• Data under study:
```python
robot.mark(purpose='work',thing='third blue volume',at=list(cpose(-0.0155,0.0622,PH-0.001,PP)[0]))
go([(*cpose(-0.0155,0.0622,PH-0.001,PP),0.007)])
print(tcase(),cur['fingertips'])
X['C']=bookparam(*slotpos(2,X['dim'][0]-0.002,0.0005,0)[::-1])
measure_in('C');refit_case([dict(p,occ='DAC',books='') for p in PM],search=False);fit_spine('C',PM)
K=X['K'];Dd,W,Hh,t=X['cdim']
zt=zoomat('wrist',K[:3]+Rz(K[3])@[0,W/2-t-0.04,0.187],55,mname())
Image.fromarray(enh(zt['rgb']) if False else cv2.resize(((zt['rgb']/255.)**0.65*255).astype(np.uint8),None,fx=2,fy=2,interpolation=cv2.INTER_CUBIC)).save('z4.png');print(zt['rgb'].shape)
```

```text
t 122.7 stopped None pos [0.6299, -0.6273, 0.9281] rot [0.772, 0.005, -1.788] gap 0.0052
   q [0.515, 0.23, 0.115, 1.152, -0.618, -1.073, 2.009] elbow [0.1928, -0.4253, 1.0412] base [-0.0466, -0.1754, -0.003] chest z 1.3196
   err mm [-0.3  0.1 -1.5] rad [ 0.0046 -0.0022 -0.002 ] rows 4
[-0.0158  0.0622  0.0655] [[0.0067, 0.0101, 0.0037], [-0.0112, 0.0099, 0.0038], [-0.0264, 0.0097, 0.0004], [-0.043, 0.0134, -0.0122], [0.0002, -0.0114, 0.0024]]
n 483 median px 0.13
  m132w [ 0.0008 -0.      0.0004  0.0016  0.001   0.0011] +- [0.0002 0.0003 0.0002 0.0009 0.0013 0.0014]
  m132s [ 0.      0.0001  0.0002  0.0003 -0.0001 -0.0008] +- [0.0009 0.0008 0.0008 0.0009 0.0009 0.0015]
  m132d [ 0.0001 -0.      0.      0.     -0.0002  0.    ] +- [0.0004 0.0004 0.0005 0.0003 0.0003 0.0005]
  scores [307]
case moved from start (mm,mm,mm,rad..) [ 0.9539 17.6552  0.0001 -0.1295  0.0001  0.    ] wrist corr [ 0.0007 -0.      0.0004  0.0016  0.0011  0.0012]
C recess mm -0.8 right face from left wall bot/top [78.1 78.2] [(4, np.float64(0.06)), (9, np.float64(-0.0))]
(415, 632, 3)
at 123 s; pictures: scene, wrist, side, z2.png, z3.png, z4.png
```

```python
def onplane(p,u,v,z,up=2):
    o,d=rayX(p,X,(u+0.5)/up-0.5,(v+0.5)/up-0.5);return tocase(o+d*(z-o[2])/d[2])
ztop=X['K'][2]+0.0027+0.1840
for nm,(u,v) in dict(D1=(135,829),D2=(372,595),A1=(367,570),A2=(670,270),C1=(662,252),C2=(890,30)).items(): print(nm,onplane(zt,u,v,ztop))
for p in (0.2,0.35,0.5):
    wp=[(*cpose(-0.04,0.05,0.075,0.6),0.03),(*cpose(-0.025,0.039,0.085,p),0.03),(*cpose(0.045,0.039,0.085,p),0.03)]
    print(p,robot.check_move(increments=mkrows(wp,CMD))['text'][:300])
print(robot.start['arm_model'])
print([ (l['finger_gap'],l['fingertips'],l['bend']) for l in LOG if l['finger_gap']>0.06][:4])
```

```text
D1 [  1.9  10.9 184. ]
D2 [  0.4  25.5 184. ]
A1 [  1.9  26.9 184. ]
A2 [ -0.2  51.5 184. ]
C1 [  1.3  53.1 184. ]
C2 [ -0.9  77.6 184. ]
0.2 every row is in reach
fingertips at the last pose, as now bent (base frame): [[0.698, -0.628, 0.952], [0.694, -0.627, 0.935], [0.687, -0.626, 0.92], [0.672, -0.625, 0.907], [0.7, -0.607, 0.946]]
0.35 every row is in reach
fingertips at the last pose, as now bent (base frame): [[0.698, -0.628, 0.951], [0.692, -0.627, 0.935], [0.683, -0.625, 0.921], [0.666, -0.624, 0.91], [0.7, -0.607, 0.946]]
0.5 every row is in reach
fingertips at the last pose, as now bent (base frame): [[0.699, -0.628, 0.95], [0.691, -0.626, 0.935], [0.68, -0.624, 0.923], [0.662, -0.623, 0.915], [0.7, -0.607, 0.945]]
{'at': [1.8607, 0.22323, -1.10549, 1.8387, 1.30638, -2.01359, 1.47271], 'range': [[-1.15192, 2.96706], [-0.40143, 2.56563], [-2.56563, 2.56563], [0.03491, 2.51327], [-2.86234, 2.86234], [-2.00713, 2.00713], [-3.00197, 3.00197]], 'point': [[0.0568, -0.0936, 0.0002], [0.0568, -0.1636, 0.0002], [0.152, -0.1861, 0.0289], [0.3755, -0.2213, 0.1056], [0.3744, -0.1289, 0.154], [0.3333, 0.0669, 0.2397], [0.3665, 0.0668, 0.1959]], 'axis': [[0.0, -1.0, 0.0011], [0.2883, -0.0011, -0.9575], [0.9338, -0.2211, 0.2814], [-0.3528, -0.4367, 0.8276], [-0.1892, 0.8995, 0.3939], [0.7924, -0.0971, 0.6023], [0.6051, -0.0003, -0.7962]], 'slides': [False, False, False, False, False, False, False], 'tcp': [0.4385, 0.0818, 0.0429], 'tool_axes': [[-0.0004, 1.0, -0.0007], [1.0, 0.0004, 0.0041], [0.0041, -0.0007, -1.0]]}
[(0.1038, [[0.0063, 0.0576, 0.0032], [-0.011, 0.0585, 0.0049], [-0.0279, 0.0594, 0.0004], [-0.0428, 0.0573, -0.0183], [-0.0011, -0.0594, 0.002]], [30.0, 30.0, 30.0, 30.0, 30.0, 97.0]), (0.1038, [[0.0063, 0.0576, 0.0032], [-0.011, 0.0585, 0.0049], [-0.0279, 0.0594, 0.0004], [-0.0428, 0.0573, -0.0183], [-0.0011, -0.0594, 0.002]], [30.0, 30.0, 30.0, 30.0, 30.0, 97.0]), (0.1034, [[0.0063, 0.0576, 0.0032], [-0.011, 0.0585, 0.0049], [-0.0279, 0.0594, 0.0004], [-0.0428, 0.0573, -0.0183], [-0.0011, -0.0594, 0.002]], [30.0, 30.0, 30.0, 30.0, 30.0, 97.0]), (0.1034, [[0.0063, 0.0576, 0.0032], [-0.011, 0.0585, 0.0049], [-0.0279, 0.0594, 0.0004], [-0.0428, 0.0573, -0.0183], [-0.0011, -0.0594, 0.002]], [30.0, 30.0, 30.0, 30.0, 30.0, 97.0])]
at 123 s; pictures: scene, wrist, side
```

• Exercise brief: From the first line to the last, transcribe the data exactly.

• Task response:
```python
robot.mark(purpose='work',thing='third blue volume',at=list(cpose(-0.0155,0.0622,PH-0.001,PP)[0]))
go([(*cpose(-0.0155,0.0622,PH-0.001,PP),0.007)])
print(tcase(),cur['fingertips'])
X['C']=bookparam(*slotpos(2,X['dim'][0]-0.002,0.0005,0)[::-1])
measure_in('C');refit_case([dict(p,occ='DAC',books='') for p in PM],search=False);fit_spine('C',PM)
K=X['K'];Dd,W,Hh,t=X['cdim']
zt=zoomat('wrist',K[:3]+Rz(K[3])@[0,W/2-t-0.04,0.187],55,mname())
Image.fromarray(enh(zt['rgb']) if False else cv2.resize(((zt['rgb']/255.)**0.65*255).astype(np.uint8),None,fx=2,fy=2,interpolation=cv2.INTER_CUBIC)).save('z4.png');print(zt['rgb'].shape)
```

```text
t 122.7 stopped None pos [0.6299, -0.6273, 0.9281] rot [0.772, 0.005, -1.788] gap 0.0052
   q [0.515, 0.23, 0.115, 1.152, -0.618, -1.073, 2.009] elbow [0.1928, -0.4253, 1.0412] base [-0.0466, -0.1754, -0.003] chest z 1.3196
   err mm [-0.3  0.1 -1.5] rad [ 0.0046 -0.0022 -0.002 ] rows 4
[-0.0158  0.0622  0.0655] [[0.0067, 0.0101, 0.0037], [-0.0112, 0.0099, 0.0038], [-0.0264, 0.0097, 0.0004], [-0.043, 0.0134, -0.0122], [0.0002, -0.0114, 0.0024]]
n 483 median px 0.13
  m132w [ 0.0008 -0.      0.0004  0.0016  0.001   0.0011] +- [0.0002 0.0003 0.0002 0.0009 0.0013 0.0014]
  m132s [ 0.      0.0001  0.0002  0.0003 -0.0001 -0.0008] +- [0.0009 0.0008 0.0008 0.0009 0.0009 0.0015]
  m132d [ 0.0001 -0.      0.      0.     -0.0002  0.    ] +- [0.0004 0.0004 0.0005 0.0003 0.0003 0.0005]
  scores [307]
case moved from start (mm,mm,mm,rad..) [ 0.9539 17.6552  0.0001 -0.1295  0.0001  0.    ] wrist corr [ 0.0007 -0.      0.0004  0.0016  0.0011  0.0012]
C recess mm -0.8 right face from left wall bot/top [78.1 78.2] [(4, np.float64(0.06)), (9, np.float64(-0.0))]
(415, 632, 3)
at 123 s; pictures: scene, wrist, side, z2.png, z3.png, z4.png
```

```python
def onplane(p,u,v,z,up=2):
    o,d=rayX(p,X,(u+0.5)/up-0.5,(v+0.5)/up-0.5);return tocase(o+d*(z-o[2])/d[2])
ztop=X['K'][2]+0.0027+0.1840
for nm,(u,v) in dict(D1=(135,829),D2=(372,595),A1=(367,570),A2=(670,270),C1=(662,252),C2=(890,30)).items(): print(nm,onplane(zt,u,v,ztop))
for p in (0.2,0.35,0.5):
    wp=[(*cpose(-0.04,0.05,0.075,0.6),0.03),(*cpose(-0.025,0.039,0.085,p),0.03),(*cpose(0.045,0.039,0.085,p),0.03)]
    print(p,robot.check_move(increments=mkrows(wp,CMD))['text'][:300])
print(robot.start['arm_model'])
print([ (l['finger_gap'],l['fingertips'],l['bend']) for l in LOG if l['finger_gap']>0.06][:4])
```

```text
D1 [  1.9  10.9 184. ]
D2 [  0.4  25.5 184. ]
A1 [  1.9  26.9 184. ]
A2 [ -0.2  51.5 184. ]
C1 [  1.3  53.1 184. ]
C2 [ -0.9  77.6 184. ]
0.2 every row is in reach
fingertips at the last pose, as now bent (base frame): [[0.698, -0.628, 0.952], [0.694, -0.627, 0.935], [0.687, -0.626, 0.92], [0.672, -0.625, 0.907], [0.7, -0.607, 0.946]]
0.35 every row is in reach
fingertips at the last pose, as now bent (base frame): [[0.698, -0.628, 0.951], [0.692, -0.627, 0.935], [0.683, -0.625, 0.921], [0.666, -0.624, 0.91], [0.7, -0.607, 0.946]]
0.5 every row is in reach
fingertips at the last pose, as now bent (base frame): [[0.699, -0.628, 0.95], [0.691, -0.626, 0.935], [0.68, -0.624, 0.923], [0.662, -0.623, 0.915], [0.7, -0.607, 0.945]]
{'at': [1.8607, 0.22323, -1.10549, 1.8387, 1.30638, -2.01359, 1.47271], 'range': [[-1.15192, 2.96706], [-0.40143, 2.56563], [-2.56563, 2.56563], [0.03491, 2.51327], [-2.86234, 2.86234], [-2.00713, 2.00713], [-3.00197, 3.00197]], 'point': [[0.0568, -0.0936, 0.0002], [0.0568, -0.1636, 0.0002], [0.152, -0.1861, 0.0289], [0.3755, -0.2213, 0.1056], [0.3744, -0.1289, 0.154], [0.3333, 0.0669, 0.2397], [0.3665, 0.0668, 0.1959]], 'axis': [[0.0, -1.0, 0.0011], [0.2883, -0.0011, -0.9575], [0.9338, -0.2211, 0.2814], [-0.3528, -0.4367, 0.8276], [-0.1892, 0.8995, 0.3939], [0.7924, -0.0971, 0.6023], [0.6051, -0.0003, -0.7962]], 'slides': [False, False, False, False, False, False, False], 'tcp': [0.4385, 0.0818, 0.0429], 'tool_axes': [[-0.0004, 1.0, -0.0007], [1.0, 0.0004, 0.0041], [0.0041, -0.0007, -1.0]]}
[(0.1038, [[0.0063, 0.0576, 0.0032], [-0.011, 0.0585, 0.0049], [-0.0279, 0.0594, 0.0004], [-0.0428, 0.0573, -0.0183], [-0.0011, -0.0594, 0.002]], [30.0, 30.0, 30.0, 30.0, 30.0, 97.0]), (0.1038, [[0.0063, 0.0576, 0.0032], [-0.011, 0.0585, 0.0049], [-0.0279, 0.0594, 0.0004], [-0.0428, 0.0573, -0.0183], [-0.0011, -0.0594, 0.002]], [30.0, 30.0, 30.0, 30.0, 30.0, 97.0]), (0.1034, [[0.0063, 0.0576, 0.0032], [-0.011, 0.0585, 0.0049], [-0.0279, 0.0594, 0.0004], [-0.0428, 0.0573, -0.0183], [-0.0011, -0.0594, 0.002]], [30.0, 30.0, 30.0, 30.0, 30.0, 97.0]), (0.1034, [[0.0063, 0.0576, 0.0032], [-0.011, 0.0585, 0.0049], [-0.0279, 0.0594, 0.0004], [-0.0428, 0.0573, -0.0183], [-0.0011, -0.0594, 0.002]], [30.0, 30.0, 30.0, 30.0, 30.0, 97.0])]
at 123 s; pictures: scene, wrist, side
```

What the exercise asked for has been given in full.